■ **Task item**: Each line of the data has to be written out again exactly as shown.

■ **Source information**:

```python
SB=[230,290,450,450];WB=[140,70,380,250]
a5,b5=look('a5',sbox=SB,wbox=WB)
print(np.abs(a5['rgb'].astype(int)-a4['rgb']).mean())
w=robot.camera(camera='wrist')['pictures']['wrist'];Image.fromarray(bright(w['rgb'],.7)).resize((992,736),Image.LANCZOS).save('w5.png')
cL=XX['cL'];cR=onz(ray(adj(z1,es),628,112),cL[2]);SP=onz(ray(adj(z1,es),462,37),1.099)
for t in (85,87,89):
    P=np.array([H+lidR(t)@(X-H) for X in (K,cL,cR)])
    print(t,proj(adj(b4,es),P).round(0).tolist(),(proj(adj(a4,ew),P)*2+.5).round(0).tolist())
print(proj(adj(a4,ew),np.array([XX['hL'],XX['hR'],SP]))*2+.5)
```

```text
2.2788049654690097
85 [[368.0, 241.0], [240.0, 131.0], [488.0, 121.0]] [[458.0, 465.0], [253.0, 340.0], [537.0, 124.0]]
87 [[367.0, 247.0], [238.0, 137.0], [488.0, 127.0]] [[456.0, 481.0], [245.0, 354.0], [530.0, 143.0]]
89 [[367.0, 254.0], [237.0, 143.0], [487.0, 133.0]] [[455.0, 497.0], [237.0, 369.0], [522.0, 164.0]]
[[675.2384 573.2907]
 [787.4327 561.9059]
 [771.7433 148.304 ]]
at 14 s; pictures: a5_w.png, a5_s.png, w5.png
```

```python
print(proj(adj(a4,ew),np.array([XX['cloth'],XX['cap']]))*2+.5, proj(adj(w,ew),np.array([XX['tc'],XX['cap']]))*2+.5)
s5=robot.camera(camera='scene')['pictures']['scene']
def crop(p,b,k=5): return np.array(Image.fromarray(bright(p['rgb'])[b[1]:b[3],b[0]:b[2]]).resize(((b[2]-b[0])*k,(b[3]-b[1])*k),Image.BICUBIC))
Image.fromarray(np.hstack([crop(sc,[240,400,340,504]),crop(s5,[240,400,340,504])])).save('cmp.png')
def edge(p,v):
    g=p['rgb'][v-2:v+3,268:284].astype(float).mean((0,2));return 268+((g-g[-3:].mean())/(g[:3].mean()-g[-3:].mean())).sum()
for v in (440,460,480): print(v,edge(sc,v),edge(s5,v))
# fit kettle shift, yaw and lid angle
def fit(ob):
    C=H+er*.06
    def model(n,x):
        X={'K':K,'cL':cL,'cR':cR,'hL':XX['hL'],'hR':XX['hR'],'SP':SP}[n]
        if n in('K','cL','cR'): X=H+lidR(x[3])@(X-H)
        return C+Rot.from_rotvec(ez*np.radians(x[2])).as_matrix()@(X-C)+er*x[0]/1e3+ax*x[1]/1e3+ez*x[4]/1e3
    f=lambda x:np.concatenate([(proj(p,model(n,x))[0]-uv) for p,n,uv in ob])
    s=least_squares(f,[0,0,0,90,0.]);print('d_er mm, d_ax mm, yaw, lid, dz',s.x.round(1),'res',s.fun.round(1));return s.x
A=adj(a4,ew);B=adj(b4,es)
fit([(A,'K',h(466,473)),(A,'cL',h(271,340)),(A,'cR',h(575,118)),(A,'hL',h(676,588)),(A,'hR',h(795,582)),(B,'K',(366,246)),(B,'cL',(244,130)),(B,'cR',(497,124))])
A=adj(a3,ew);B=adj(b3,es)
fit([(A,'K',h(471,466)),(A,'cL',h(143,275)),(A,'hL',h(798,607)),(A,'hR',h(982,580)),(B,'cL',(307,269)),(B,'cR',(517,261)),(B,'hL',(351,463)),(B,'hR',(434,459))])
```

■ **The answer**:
```python
SB=[230,290,450,450];WB=[140,70,380,250]
a5,b5=look('a5',sbox=SB,wbox=WB)
print(np.abs(a5['rgb'].astype(int)-a4['rgb']).mean())
w=robot.camera(camera='wrist')['pictures']['wrist'];Image.fromarray(bright(w['rgb'],.7)).resize((992,736),Image.LANCZOS).save('w5.png')
cL=XX['cL'];cR=onz(ray(adj(z1,es),628,112),cL[2]);SP=onz(ray(adj(z1,es),462,37),1.099)
for t in (85,87,89):
    P=np.array([H+lidR(t)@(X-H) for X in (K,cL,cR)])
    print(t,proj(adj(b4,es),P).round(0).tolist(),(proj(adj(a4,ew),P)*2+.5).round(0).tolist())
print(proj(adj(a4,ew),np.array([XX['hL'],XX['hR'],SP]))*2+.5)
```

```text
2.2788049654690097
85 [[368.0, 241.0], [240.0, 131.0], [488.0, 121.0]] [[458.0, 465.0], [253.0, 340.0], [537.0, 124.0]]
87 [[367.0, 247.0], [238.0, 137.0], [488.0, 127.0]] [[456.0, 481.0], [245.0, 354.0], [530.0, 143.0]]
89 [[367.0, 254.0], [237.0, 143.0], [487.0, 133.0]] [[455.0, 497.0], [237.0, 369.0], [522.0, 164.0]]
[[675.2384 573.2907]
 [787.4327 561.9059]
 [771.7433 148.304 ]]
at 14 s; pictures: a5_w.png, a5_s.png, w5.png
```

```python
print(proj(adj(a4,ew),np.array([XX['cloth'],XX['cap']]))*2+.5, proj(adj(w,ew),np.array([XX['tc'],XX['cap']]))*2+.5)
s5=robot.camera(camera='scene')['pictures']['scene']
def crop(p,b,k=5): return np.array(Image.fromarray(bright(p['rgb'])[b[1]:b[3],b[0]:b[2]]).resize(((b[2]-b[0])*k,(b[3]-b[1])*k),Image.BICUBIC))
Image.fromarray(np.hstack([crop(sc,[240,400,340,504]),crop(s5,[240,400,340,504])])).save('cmp.png')
def edge(p,v):
    g=p['rgb'][v-2:v+3,268:284].astype(float).mean((0,2));return 268+((g-g[-3:].mean())/(g[:3].mean()-g[-3:].mean())).sum()
for v in (440,460,480): print(v,edge(sc,v),edge(s5,v))
# fit kettle shift, yaw and lid angle
def fit(ob):
    C=H+er*.06
    def model(n,x):
        X={'K':K,'cL':cL,'cR':cR,'hL':XX['hL'],'hR':XX['hR'],'SP':SP}[n]
        if n in('K','cL','cR'): X=H+lidR(x[3])@(X-H)
        return C+Rot.from_rotvec(ez*np.radians(x[2])).as_matrix()@(X-C)+er*x[0]/1e3+ax*x[1]/1e3+ez*x[4]/1e3
    f=lambda x:np.concatenate([(proj(p,model(n,x))[0]-uv) for p,n,uv in ob])
    s=least_squares(f,[0,0,0,90,0.]);print('d_er mm, d_ax mm, yaw, lid, dz',s.x.round(1),'res',s.fun.round(1));return s.x
A=adj(a4,ew);B=adj(b4,es)
fit([(A,'K',h(466,473)),(A,'cL',h(271,340)),(A,'cR',h(575,118)),(A,'hL',h(676,588)),(A,'hR',h(795,582)),(B,'K',(366,246)),(B,'cL',(244,130)),(B,'cR',(497,124))])
A=adj(a3,ew);B=adj(b3,es)
fit([(A,'K',h(471,466)),(A,'cL',h(143,275)),(A,'hL',h(798,607)),(A,'hR',h(982,580)),(B,'cL',(307,269)),(B,'cR',(517,261)),(B,'hL',(351,463)),(B,'hR',(434,459))])
```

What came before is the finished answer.